Washington J. Oglesby was the first African American to run for public office in the Township of Oakland and in Alameda County.

Oglesby was also the first African American to pass the California bar examination making him the first African American licensed to practice law in California.

In 1918 Frederick Madison Roberts, a Republican from Los Angeles, was the first African American elected to the California Legislature. His opponent campaigned with the slogan that he was running against a “nigger.”

Roberts, one of the first African Americans elected to a state legislature west of the Mississippi, served eight terms and became known as the “Dean of the Assembly.” He was defeated in 1934, by the legendary Augustus “Gus” Hawkins.

Hawkins rode the Democratic wave from President Franklin Delano Roosevelt’s 1932 election which saw a major exodus of African Americans from the Republican Party.

Even though Roberts was elected as a Lincoln Republican with a distinguished record of scholarly achievements, he was considered a “race man” (Black Nationalist.)

I especially want African Americans in California to understand the economic, political, and social struggles experienced by the first wave of Black migration to the state.

Roberts, along with his brother William, inherited the A.J. Roberts and Son Funeral Home, which was one of the state’s first African American enterprises. Roberts was the owner and publisher of the American Eagle, an African American weekly. He was actively engaged in fighting intolerance and racial segregation.

He co-sponsored anti-lynching legislation with assemblyman William “Bill” Knowland who also was the publisher of the Oakland Tribune.

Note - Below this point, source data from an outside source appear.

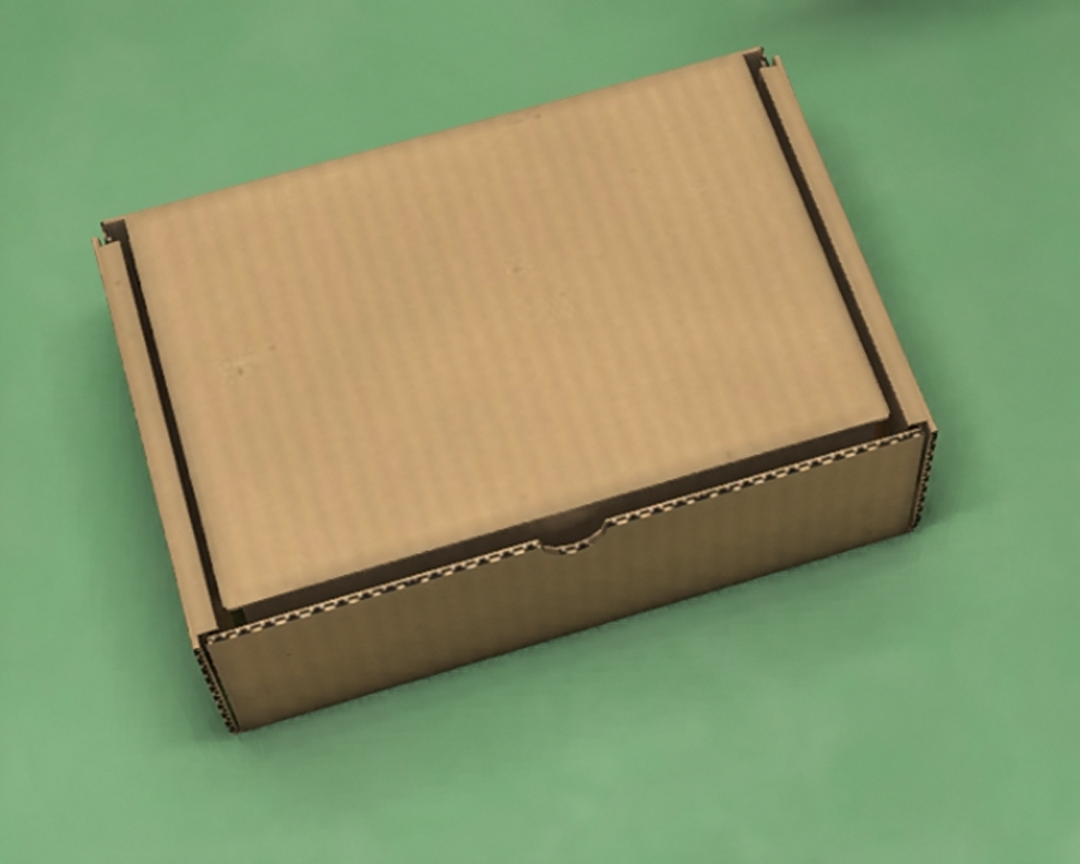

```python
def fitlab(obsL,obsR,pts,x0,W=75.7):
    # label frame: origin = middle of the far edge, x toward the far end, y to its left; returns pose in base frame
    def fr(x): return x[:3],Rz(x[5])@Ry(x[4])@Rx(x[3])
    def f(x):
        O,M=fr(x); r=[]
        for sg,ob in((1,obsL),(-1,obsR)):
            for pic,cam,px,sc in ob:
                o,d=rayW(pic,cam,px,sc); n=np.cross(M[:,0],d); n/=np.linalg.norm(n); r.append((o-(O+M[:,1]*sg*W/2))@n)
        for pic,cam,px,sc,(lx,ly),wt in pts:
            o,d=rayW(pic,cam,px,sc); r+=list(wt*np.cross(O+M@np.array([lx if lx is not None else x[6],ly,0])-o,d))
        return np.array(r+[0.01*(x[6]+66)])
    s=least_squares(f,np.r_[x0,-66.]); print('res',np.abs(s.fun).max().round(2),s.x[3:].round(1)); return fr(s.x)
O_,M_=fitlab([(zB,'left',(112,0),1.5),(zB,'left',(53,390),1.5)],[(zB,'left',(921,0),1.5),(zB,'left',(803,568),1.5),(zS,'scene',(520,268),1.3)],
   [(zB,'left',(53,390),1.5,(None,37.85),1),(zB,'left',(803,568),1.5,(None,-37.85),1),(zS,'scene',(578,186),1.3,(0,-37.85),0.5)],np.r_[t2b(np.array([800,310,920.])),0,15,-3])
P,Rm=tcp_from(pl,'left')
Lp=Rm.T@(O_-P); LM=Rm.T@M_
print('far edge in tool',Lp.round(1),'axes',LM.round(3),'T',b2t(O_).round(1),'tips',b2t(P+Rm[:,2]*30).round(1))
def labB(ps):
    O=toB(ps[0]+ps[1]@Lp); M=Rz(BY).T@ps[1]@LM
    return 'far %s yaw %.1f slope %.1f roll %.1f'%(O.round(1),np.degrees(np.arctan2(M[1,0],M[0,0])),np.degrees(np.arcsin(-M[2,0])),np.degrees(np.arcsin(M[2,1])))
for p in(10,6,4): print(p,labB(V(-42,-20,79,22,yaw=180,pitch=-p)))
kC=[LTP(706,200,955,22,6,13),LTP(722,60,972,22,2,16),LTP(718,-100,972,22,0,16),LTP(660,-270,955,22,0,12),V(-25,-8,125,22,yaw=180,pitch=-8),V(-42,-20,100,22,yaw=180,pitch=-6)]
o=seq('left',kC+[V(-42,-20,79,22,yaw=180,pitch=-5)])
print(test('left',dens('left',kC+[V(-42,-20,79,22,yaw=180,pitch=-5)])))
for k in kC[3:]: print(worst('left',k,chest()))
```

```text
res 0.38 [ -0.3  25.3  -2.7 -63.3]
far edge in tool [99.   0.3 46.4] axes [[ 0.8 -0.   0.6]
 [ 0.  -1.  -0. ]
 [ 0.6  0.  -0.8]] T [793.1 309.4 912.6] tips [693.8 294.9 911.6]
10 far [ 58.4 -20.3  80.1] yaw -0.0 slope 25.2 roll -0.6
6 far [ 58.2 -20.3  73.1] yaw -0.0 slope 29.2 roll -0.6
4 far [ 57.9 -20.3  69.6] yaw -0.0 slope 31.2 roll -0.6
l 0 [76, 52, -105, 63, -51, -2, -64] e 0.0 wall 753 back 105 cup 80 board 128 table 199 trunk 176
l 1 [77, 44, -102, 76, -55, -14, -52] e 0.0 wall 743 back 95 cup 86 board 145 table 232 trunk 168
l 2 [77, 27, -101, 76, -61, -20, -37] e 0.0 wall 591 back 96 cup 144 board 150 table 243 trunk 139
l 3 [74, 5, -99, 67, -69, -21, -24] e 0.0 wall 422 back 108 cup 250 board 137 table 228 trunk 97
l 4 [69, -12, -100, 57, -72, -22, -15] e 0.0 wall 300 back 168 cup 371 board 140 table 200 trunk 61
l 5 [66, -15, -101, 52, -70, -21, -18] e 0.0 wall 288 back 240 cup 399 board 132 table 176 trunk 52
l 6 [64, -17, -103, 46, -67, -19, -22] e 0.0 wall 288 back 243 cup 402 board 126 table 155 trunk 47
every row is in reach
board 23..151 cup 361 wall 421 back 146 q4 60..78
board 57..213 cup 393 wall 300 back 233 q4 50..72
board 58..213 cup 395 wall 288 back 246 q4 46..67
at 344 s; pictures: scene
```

His legislative successes also created the University of California at Los Angeles. Thomas L. Berkley, founder of the Oakland Post and the first Black Port Commissioner, graduated from UCLA in 1938.

Roberts sponsored legislation that doubled fines to businesses that discriminated against minorities.

He married Pearl Hines Roberts in 1921. She was raised in Tulare County and later she and her family relocated  to Oakland.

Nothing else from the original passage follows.